Sejumlah menteri, pimpinan lembaga, dan jajaran petinggi TNI hadir. Menurut Sekretaris Kabinet (Seskab) Teddy Indra Wijaya, agenda yang dibahas mencakup isu-isu strategis yang menjadi perhatian pemerintah.

"Hari Minggu, 23 Agustus 2026, sejak sore sampai dengan malam hari, Presiden Prabowo Subianto memanggil beberapa menteri dan pejabat terkait untuk membahas beberapa isu strategis," tutur Teddy, Senin (24/8/2026).

Instruksi Karhutla: 17 Pesawat dan 1.500 Prajurit

Untuk penanganan karhutla di Kalimantan, pemerintah menginstruksikan penambahan 17 pesawat guna mendukung operasi pemadaman melalui water-bombing.

Selain penguatan armada udara, sebanyak 1.500 prajurit TNI akan dikerahkan berikut perlengkapan perorangan guna membantu penanggulangan karhutla di lapangan.

Pemerintah juga menyiapkan 200 pompa beserta pipa untuk membantu memadamkan api yang berada di bawah permukaan tanah, terutama di kawasan lahan gambut.

Fokus NTT: Bantuan Udara dan Rekonstruksi

Pada sesi terakhir ratas, pembahasan diarahkan pada tindak lanjut instruksi Presiden terkait penanganan bencana di NTT serta distribusi bantuan pemerintah ke wilayah terdampak.

"Pada sesi pertemuan terakhir bersama Panglima TNI dan kepala staf angkatan, Presiden membahas tindak lanjut instruksi Presiden mengenai dukungan yang telah diperintahkan untuk didistribusikan ke daerah Kalimantan dan NTT, khususnya yang melalui penerbangan udara," jelas dia.

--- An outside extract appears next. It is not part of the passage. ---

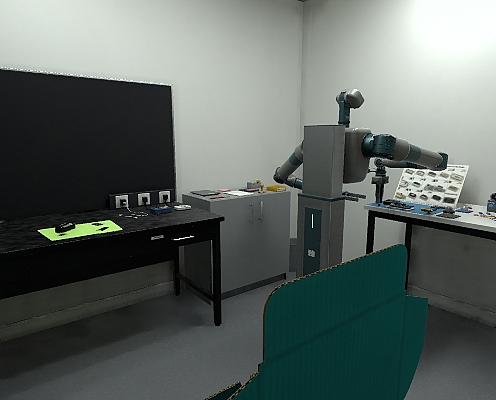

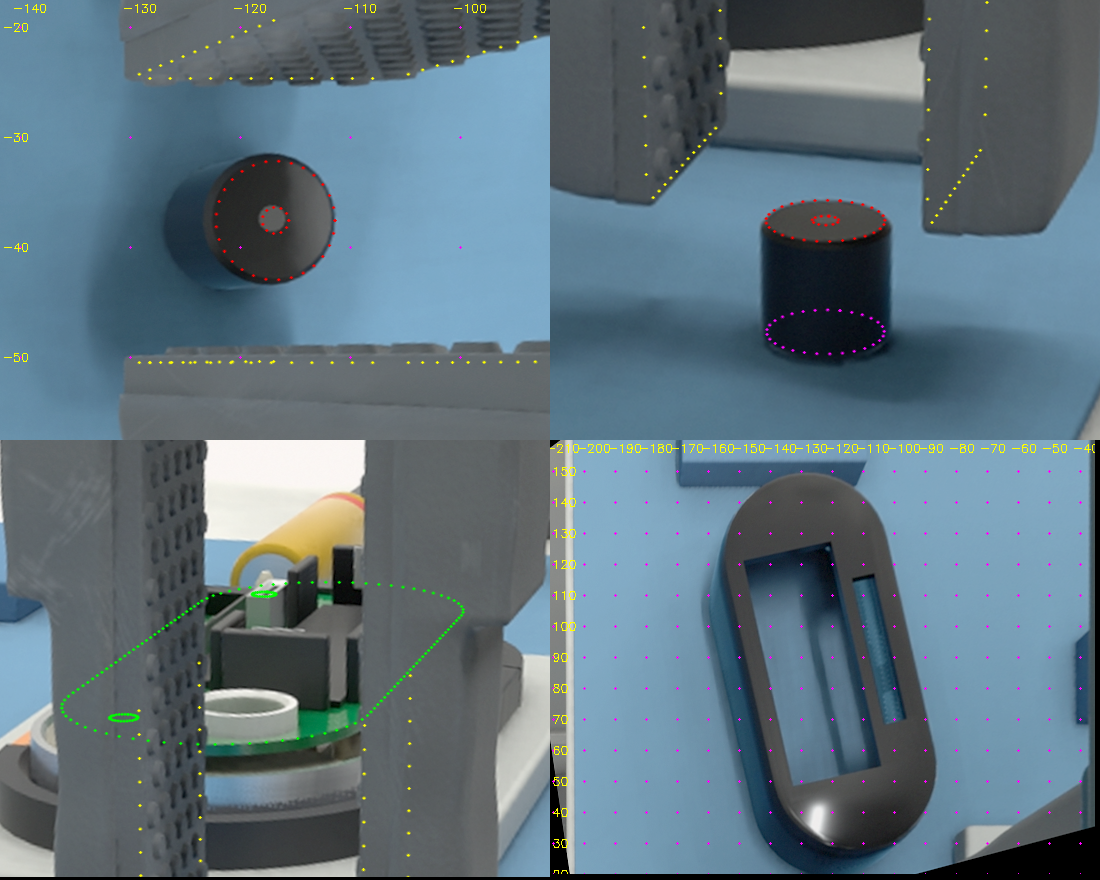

"(Instruksi lainnya) rekonstruksi dan penanganan warga terdampak gempa di NTT," kata Teddy.

Prabowo Kumpulkan Pucuk Pimpinan TNI

Pertemuan tersebut dihadiri Panglima TNI Jenderal TNI Agus Subiyanto, Wakil Panglima TNI Jenderal TNI Tandyo Budi Revita, Kepala Staf TNI Angkatan Darat Jenderal TNI Maruli Simanjuntak, Kepala Staf TNI Angkatan Laut Laksamana TNI Muhammad Ali, dan Kepala Staf TNI Angkatan Udara Marsekal TNI M. Tonny Harjono.

Berdasarkan sejumlah foto yang dibagikan Sekretariat Kabinet, rapat juga dihadiri Seskab Teddy Indra Wijaya, Menteri Sekretaris Negara Prasetyo Hadi, Kepala Badan Intelijen Negara M. Herindra, serta Kepala Badan Pengendalian Pembangunan dan Investigasi Khusus Aris Marsudiyanto.

Selain membahas langkah penanganan, Prabowo turut memberikan apresiasi kepada personel TNI dan Polri yang bergerak cepat di lapangan dalam pemadaman karhutla serta membantu penanganan bencana di NTT.